The high and low correlation between measured and modeled Rnet in different periods can be related to the cloudiness variability in high latitudes. This may be explained based on the variability of incoming solar radiation between those periods as we can see in Figure 6. An average of solar radiation of 215 W m−2 with the maximum and minimum of 680, 150 W m−2 respectively were reported in the dry period, while a lower mean and maximum Rnet were found in the wet period (Table 3). Ortega-Farias et al. [37] indicated that errors in the calculation of Rnet over a well-irrigated festuca grass were associated with the estimation of atmospheric radiation under cloudy sky conditions. Therefore, to summarize this point, Rnet mod was able to estimate net radiation with a good degree of precision during the dry period than during the wet period.
Figure 6.
Solar radiation as a function of time during dry and wet periods. (Top panel) Dry period from 26 July to 3 August 2013 (Julian day 207–215) and (bottom panel) wet period from 25 to 30 August 2013 (Julian day 237–242).
4.2. Latent heat
Figure 7 shows simulated and observed latent heat flux (LE) as a function of time during dry and wet periods. High rates of solar radiation heating the soil surface caused the soil to lose water vapor to evaporation from the surface. During nighttime, there was negative conduction to cool the soil surface, and LE became negative due to condensation. The LE was better predicted by the numerical model during the dry period, with an R2 of 0.70 and RMSE of 53 W m−2 than the wet period (R2 = 63 and RMSE = 58 W m−2).

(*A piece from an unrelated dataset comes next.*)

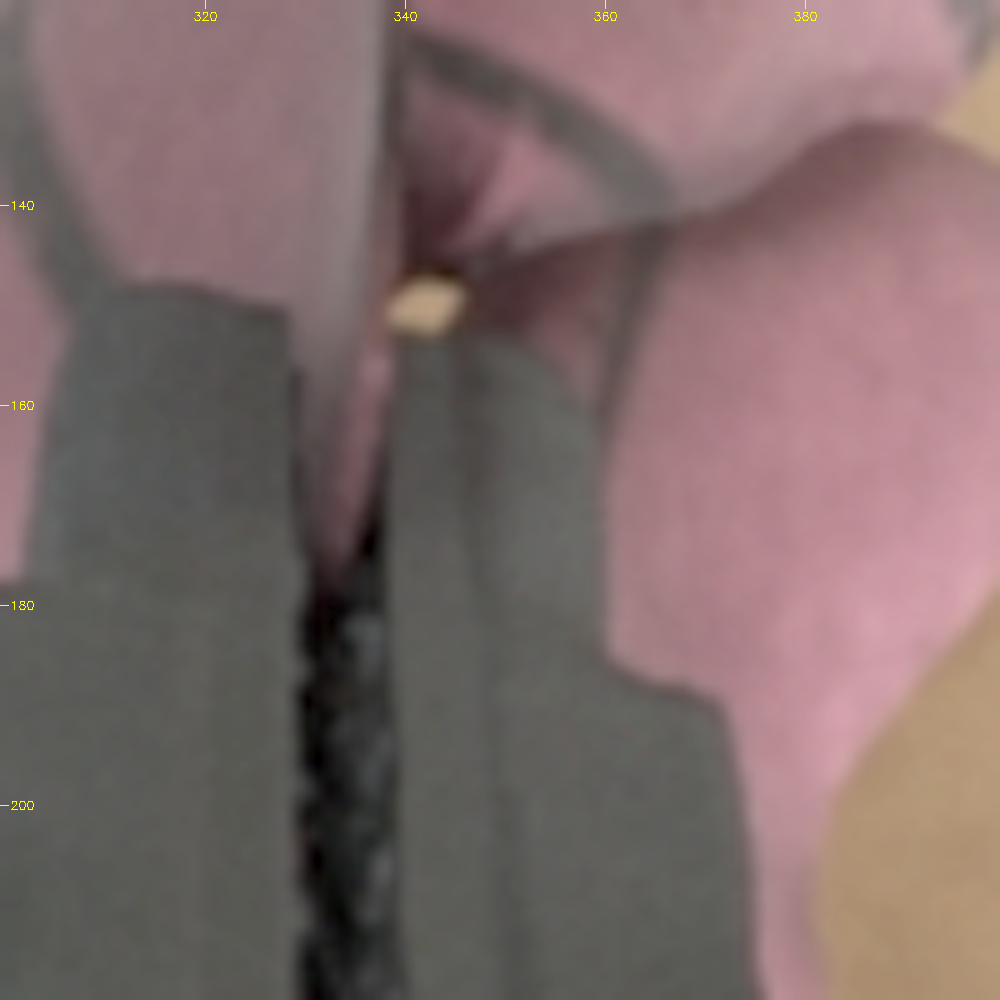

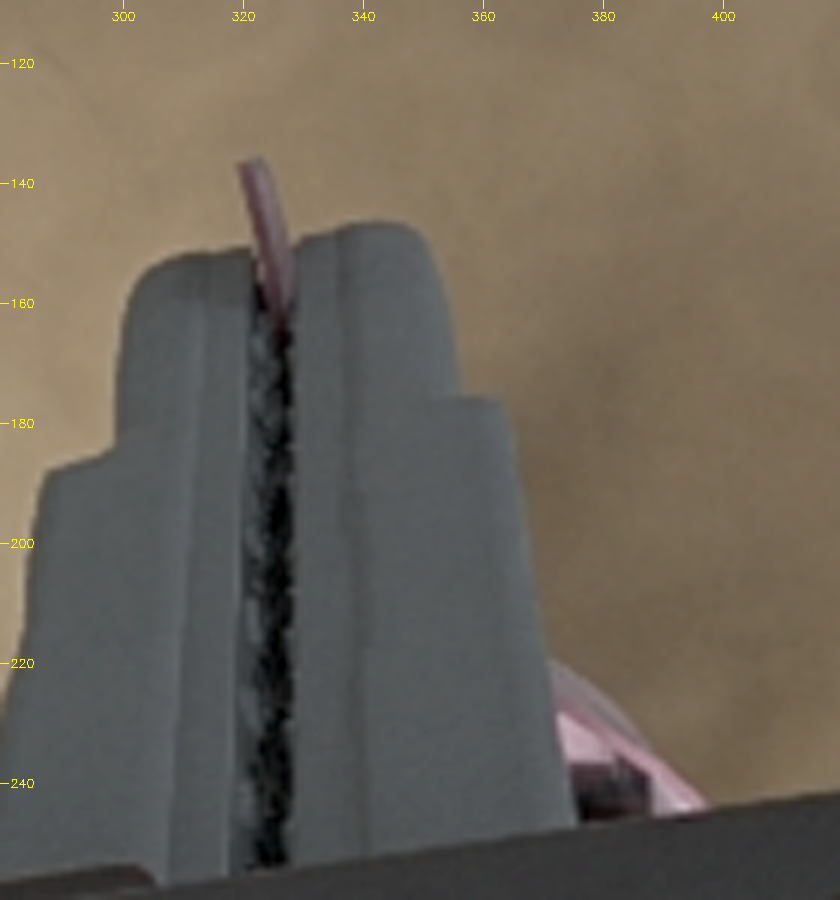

There were 2 days that the model overestimated LE, but the time series followed each other, while 1 day obtained similar values and 3 days of modeled LE did not correlate with the observed LE. The maximum difference between observed and simulated LE was about 200 W m−2. Cumulative ET from the observed quantities reached 22 mm with an average of 2.44 mm d−1, while cumulative ET from the vsimulation was 15 mm with the mean of 1.67 mm d−1 for the dry period. In contrast, during the wet period, the cumulative ET from the observed was about 6 mm over 6 days, whereas only about 2 mm was found from the simulation of ET cycles. An average precipitation observed was 1.0 mm d−1, while only 0.3 mm d−1 was found for the simulation during the wet period.
Figure 7.
Evapotranspiration time series observed and modeled. (Top panel) Dry period from 26 July to 3 August 2013 (Julian day 207–216) (bottom panel) wet period from 25 to 30 August 2013 (Julian day 237–242).
4.3. Ground heat fluxes
The average daytime ground heat flux (G) contribution to vapor flux was in the order of 26 W m−2 (ranging from 1 to 79 W m−2), while the value output from the simulation was on average 25 W m−2 (ranging from 0.8 to 49 W m−2; Figure 8). In Figure 8a, modeled G resulted as overestimated for the first two days, and then closely approached the G observed at day 3, and underestimated the observations during the last 2 days of the dry period. The maximum reported difference was 44 W m−2 during the overestimating period, whereas the same values were 32 W m−2 found during the underestimating period. On the contrary, the simulation of G during the wet period was overestimated for the entire period (Figure 8b) with the maximum difference of more than 100 W m−2 during daytime.
Figure 8.
Time series of simulated and estimated ground heat flux. (Top panel) Dry period from 29 July to 2 August 2013 (Julian day 210–214) (bottom panel) wet period from 26 to 30 August 2013 (Julian day 238–242).
4.4. Sensible heat
The sensible heat (H) fluxes obtained from measurements and from the simulation for agricultural field were compared during the dry and wet period. The time series composite of hourly diurnal variation during dry and wet was illustrated in Figure 9. In the dry period, results showed a good correlation between H measured by EC and simulated from models with R2 = 0.63 and RMSE = 32 W m−2, whereas a lower correlation was found in H observed by LAS (R2 of 0.52 and RMSE of 40 W m−2) (Figure 9a). Nevertheless, LAS measurements represent a larger fluxing footprint area than EC-derived fluxes, and the simulations output converge well between these two scale-dependent observations. Overall simulated outputs overestimated H from EC except in the morning where they were closer in value. The ratio of H by EC and simulated was about 0.47, while ratio of H modeled versus H by LAS was 0.82. The maximum of H from model, EC, and LAS were 139, 110 and 169 W m−2, respectively, during midday.
Figure 9.
Time-series composite of hourly diurnal variation of sensible heat flux during (top panel) dry and (bottom panel) wet period.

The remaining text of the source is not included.